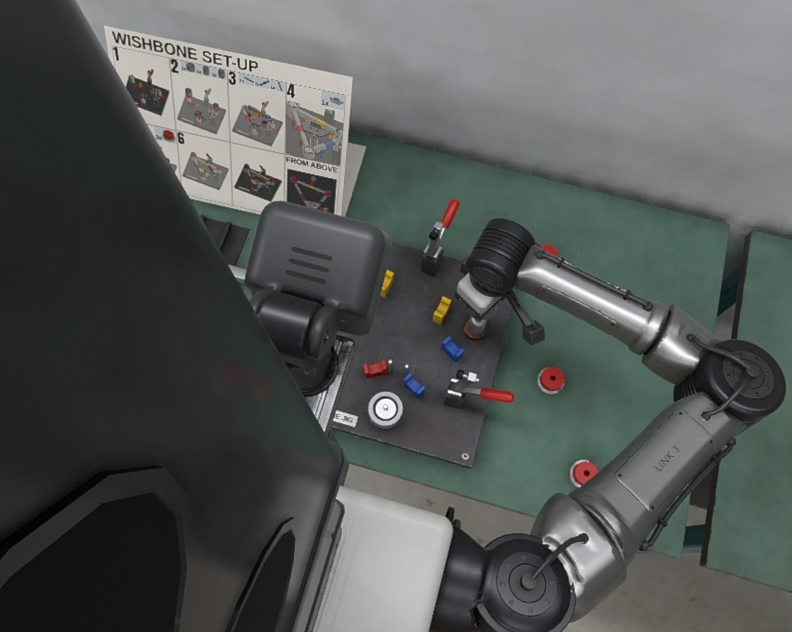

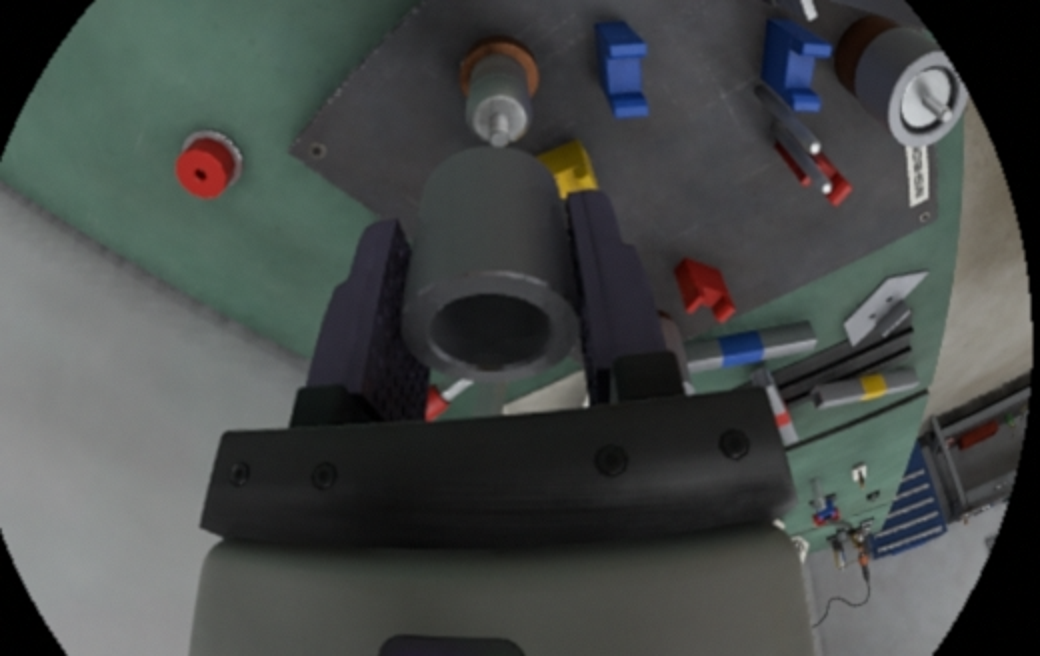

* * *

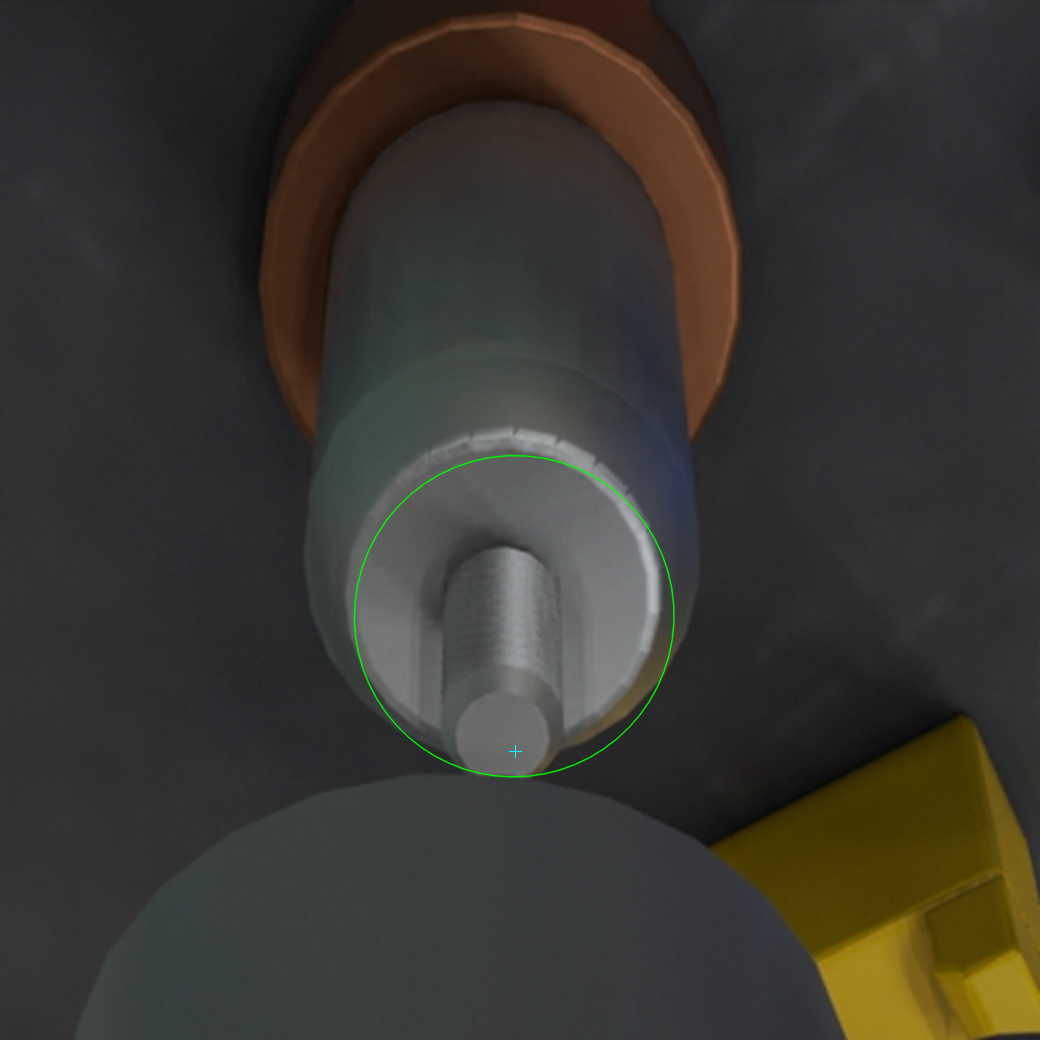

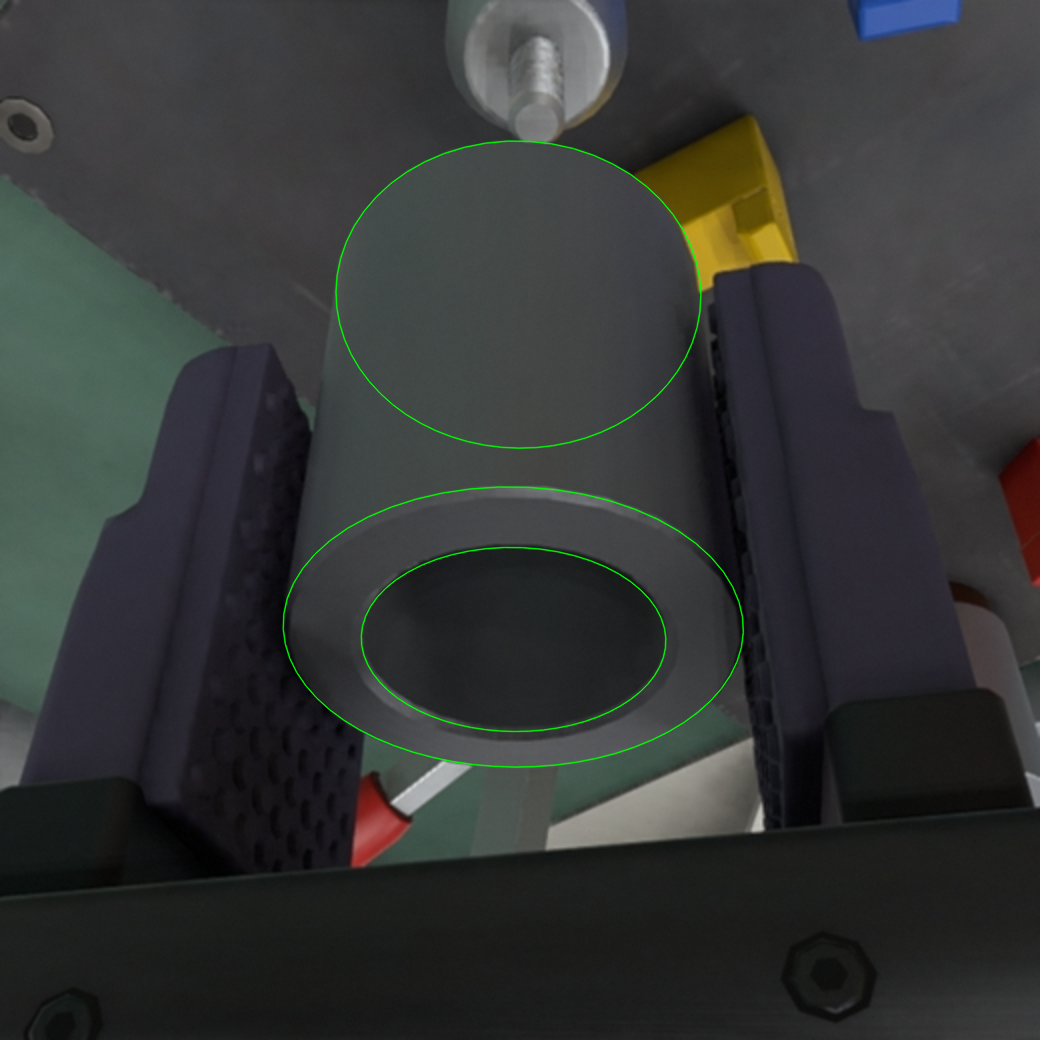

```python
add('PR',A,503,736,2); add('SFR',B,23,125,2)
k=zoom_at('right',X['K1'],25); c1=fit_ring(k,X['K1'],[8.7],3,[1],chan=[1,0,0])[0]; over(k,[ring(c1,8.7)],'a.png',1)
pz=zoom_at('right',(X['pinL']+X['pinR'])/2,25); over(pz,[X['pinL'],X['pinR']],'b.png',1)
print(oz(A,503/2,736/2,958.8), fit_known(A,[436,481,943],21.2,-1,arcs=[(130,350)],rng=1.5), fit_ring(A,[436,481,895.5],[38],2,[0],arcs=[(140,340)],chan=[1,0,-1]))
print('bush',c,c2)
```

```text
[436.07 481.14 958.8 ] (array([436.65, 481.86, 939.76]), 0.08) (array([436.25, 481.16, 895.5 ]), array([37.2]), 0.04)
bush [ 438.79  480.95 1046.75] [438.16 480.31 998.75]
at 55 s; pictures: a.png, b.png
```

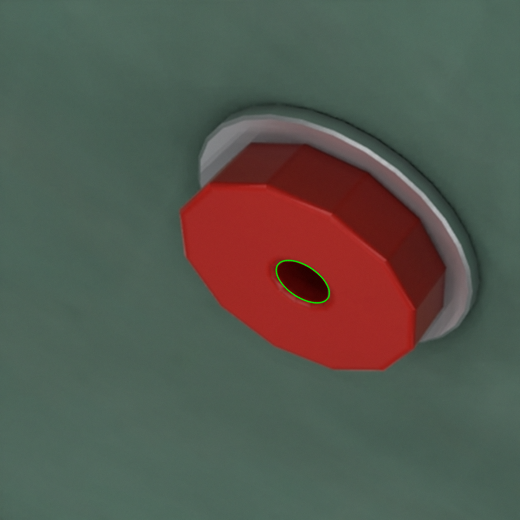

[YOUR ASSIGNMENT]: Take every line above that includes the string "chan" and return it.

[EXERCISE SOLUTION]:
k=zoom_at('right',X['K1'],25); c1=fit_ring(k,X['K1'],[8.7],3,[1],chan=[1,0,0])[0]; over(k,[ring(c1,8.7)],'a.png',1)
print(oz(A,503/2,736/2,958.8), fit_known(A,[436,481,943],21.2,-1,arcs=[(130,350)],rng=1.5), fit_ring(A,[436,481,895.5],[38],2,[0],arcs=[(140,340)],chan=[1,0,-1]))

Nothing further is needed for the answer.